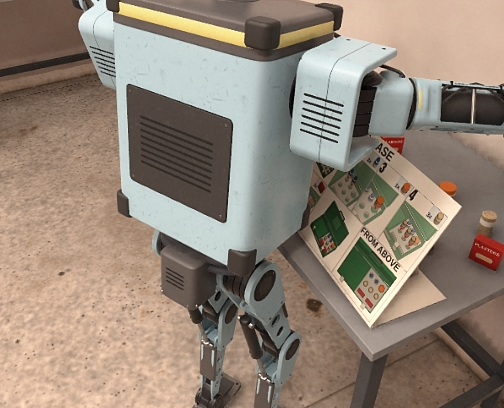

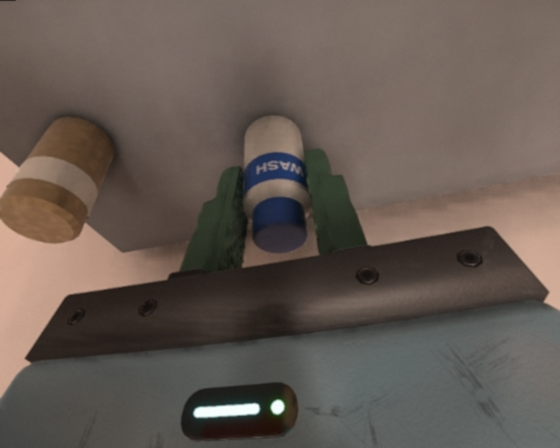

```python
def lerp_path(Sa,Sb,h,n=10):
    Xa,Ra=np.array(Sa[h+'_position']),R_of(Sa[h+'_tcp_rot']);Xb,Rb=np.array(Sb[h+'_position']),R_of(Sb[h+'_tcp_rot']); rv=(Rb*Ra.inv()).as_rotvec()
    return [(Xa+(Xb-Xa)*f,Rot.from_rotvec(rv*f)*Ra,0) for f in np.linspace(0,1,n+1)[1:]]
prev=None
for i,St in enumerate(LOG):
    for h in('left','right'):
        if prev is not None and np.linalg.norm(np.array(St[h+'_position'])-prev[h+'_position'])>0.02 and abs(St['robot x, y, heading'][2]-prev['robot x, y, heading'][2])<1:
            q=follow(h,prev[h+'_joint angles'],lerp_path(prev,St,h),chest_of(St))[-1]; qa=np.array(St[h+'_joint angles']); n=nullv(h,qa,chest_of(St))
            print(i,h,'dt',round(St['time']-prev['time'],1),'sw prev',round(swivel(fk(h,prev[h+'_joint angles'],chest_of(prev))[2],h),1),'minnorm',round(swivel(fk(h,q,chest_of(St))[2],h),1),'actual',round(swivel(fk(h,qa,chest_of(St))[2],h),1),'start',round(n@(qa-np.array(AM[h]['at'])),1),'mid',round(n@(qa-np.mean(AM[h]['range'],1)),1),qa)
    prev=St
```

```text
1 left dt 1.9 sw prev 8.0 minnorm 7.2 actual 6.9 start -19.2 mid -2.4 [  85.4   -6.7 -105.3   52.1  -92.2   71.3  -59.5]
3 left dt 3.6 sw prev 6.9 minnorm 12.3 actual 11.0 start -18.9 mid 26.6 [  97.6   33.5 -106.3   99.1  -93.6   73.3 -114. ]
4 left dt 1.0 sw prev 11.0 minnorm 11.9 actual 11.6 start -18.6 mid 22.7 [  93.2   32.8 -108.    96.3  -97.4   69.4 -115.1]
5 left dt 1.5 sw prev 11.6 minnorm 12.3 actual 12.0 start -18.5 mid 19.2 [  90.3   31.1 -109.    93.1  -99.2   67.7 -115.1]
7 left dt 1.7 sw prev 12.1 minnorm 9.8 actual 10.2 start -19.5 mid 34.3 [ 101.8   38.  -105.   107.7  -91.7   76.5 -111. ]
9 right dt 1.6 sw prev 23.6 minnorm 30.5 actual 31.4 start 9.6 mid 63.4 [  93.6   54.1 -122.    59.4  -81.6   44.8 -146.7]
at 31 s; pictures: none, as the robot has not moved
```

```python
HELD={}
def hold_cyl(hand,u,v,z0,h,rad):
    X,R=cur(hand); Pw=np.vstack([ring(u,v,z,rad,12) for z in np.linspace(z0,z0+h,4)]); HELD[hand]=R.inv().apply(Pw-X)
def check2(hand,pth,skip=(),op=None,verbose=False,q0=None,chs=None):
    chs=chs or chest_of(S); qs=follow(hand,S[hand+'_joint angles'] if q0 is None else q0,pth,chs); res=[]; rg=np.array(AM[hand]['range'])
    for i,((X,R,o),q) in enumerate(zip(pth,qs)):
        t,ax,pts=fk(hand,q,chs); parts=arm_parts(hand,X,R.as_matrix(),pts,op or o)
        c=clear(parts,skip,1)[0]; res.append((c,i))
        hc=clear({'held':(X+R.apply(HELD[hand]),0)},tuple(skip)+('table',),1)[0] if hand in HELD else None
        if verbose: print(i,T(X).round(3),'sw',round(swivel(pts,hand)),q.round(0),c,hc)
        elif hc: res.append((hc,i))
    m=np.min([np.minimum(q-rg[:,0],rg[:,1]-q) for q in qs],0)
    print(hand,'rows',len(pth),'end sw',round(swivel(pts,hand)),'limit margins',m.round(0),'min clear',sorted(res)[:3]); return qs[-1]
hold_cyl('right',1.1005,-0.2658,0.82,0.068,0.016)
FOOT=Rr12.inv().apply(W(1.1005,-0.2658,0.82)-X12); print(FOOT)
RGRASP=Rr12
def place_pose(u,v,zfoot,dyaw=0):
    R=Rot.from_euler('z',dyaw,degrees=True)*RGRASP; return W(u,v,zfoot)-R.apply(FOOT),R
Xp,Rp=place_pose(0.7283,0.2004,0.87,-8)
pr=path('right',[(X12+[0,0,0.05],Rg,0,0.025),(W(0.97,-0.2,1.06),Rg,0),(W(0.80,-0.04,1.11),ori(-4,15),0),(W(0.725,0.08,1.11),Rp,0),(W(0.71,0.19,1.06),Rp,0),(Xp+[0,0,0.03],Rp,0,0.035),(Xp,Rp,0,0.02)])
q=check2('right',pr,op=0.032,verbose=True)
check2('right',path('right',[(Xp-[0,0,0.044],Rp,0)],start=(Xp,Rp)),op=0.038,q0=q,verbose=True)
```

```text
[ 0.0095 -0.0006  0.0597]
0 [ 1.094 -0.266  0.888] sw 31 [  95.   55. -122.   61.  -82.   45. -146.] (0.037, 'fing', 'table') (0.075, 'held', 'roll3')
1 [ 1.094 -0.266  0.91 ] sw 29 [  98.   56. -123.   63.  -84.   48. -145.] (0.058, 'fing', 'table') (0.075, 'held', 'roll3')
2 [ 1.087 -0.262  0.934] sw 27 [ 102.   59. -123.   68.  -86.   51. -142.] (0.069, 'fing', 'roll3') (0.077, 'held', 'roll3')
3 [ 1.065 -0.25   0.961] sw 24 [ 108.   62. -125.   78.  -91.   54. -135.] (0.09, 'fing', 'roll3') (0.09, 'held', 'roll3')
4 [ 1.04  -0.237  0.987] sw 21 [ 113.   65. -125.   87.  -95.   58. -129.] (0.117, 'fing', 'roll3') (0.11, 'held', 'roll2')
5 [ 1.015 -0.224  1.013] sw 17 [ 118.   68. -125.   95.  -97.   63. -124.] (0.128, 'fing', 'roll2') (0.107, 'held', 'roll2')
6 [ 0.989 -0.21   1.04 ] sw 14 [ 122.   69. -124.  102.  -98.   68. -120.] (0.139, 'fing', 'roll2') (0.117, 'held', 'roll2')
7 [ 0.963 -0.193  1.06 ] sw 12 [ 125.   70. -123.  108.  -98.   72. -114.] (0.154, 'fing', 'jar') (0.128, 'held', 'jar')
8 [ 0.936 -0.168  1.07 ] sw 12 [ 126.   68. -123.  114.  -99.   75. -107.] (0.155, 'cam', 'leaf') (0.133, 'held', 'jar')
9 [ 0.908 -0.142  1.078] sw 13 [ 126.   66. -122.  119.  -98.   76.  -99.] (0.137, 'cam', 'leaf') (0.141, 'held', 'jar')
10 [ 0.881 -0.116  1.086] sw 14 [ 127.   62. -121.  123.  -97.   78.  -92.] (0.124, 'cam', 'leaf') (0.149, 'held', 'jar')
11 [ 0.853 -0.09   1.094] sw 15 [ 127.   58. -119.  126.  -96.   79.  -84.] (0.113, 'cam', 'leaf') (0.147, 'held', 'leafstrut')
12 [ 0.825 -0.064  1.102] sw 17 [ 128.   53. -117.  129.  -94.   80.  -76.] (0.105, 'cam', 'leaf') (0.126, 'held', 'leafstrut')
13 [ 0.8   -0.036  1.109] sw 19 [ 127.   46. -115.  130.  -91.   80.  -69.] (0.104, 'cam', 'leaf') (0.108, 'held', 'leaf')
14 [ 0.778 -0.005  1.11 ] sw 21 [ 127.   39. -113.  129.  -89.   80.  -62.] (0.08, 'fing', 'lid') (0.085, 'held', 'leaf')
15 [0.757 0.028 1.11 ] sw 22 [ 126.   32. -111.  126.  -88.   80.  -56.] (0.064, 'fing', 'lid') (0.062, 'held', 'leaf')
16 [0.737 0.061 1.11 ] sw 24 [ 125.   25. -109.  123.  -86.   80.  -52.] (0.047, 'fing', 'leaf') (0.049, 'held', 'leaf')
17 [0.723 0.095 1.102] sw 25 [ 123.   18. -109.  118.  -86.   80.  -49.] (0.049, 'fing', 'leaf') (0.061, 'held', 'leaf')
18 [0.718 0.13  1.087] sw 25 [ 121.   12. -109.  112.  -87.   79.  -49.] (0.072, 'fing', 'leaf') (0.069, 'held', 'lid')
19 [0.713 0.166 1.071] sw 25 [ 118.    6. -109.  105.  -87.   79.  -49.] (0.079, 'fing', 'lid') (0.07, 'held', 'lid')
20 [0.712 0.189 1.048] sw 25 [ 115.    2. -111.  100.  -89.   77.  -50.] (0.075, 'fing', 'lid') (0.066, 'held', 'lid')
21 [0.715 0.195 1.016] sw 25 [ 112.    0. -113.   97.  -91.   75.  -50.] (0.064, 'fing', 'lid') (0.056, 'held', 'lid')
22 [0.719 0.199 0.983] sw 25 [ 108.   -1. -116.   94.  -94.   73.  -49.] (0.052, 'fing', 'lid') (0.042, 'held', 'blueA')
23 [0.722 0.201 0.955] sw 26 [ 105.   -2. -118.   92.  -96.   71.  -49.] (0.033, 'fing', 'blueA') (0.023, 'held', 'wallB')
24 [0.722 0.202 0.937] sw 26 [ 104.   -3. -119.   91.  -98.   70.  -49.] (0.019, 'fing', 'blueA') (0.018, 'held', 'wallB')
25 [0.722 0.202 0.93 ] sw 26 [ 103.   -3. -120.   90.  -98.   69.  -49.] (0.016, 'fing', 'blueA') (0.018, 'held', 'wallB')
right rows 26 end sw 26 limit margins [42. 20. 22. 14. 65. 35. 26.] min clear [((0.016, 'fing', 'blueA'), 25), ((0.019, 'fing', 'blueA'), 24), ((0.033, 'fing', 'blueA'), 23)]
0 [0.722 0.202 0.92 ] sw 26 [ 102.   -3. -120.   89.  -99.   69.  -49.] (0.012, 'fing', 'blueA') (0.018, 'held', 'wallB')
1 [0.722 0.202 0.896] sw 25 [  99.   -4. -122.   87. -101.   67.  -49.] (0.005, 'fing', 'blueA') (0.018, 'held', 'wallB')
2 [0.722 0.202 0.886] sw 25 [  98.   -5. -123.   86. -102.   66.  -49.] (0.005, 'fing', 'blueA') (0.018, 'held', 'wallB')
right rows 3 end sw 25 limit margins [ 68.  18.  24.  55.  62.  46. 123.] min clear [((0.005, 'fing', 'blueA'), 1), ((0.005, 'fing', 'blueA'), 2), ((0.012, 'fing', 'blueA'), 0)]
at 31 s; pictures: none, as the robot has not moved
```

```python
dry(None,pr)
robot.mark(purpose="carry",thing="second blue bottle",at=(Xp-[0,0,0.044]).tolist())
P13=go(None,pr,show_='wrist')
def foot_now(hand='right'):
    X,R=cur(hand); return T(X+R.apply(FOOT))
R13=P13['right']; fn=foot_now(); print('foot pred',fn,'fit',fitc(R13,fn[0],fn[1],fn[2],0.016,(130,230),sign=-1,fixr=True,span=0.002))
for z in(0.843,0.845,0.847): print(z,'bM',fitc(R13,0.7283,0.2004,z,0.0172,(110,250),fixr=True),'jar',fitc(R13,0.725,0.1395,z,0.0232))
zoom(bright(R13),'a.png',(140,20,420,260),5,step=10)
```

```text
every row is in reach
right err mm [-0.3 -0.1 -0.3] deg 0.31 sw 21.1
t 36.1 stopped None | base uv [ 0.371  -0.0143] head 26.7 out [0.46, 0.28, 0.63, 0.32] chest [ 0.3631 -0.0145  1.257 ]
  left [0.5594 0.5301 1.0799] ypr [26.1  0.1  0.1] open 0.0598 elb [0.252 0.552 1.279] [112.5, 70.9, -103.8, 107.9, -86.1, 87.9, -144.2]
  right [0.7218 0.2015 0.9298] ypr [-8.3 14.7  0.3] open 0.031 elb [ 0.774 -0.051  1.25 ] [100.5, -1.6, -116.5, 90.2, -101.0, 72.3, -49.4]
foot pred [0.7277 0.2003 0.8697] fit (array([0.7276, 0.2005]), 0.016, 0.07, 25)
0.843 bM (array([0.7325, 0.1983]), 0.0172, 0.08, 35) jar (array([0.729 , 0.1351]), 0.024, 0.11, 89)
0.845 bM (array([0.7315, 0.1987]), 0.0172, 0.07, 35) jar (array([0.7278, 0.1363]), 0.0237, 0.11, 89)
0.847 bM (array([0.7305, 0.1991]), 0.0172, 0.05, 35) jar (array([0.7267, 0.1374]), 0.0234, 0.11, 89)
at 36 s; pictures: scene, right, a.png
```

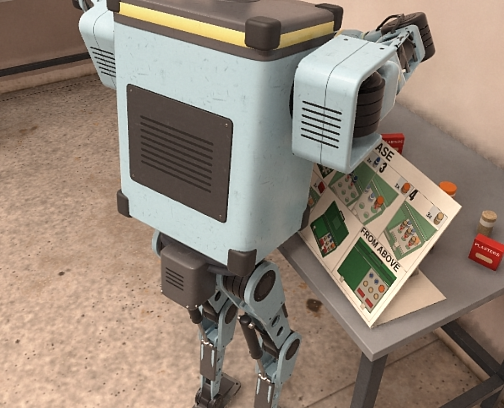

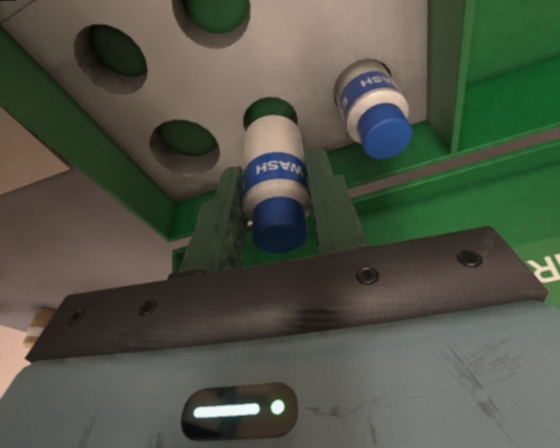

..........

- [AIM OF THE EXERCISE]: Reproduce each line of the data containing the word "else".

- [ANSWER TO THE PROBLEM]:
    chs=chs or chest_of(S); qs=follow(hand,S[hand+'_joint angles'] if q0 is None else q0,pth,chs); res=[]; rg=np.array(AM[hand]['range'])
        hc=clear({'held':(X+R.apply(HELD[hand]),0)},tuple(skip)+('table',),1)[0] if hand in HELD else None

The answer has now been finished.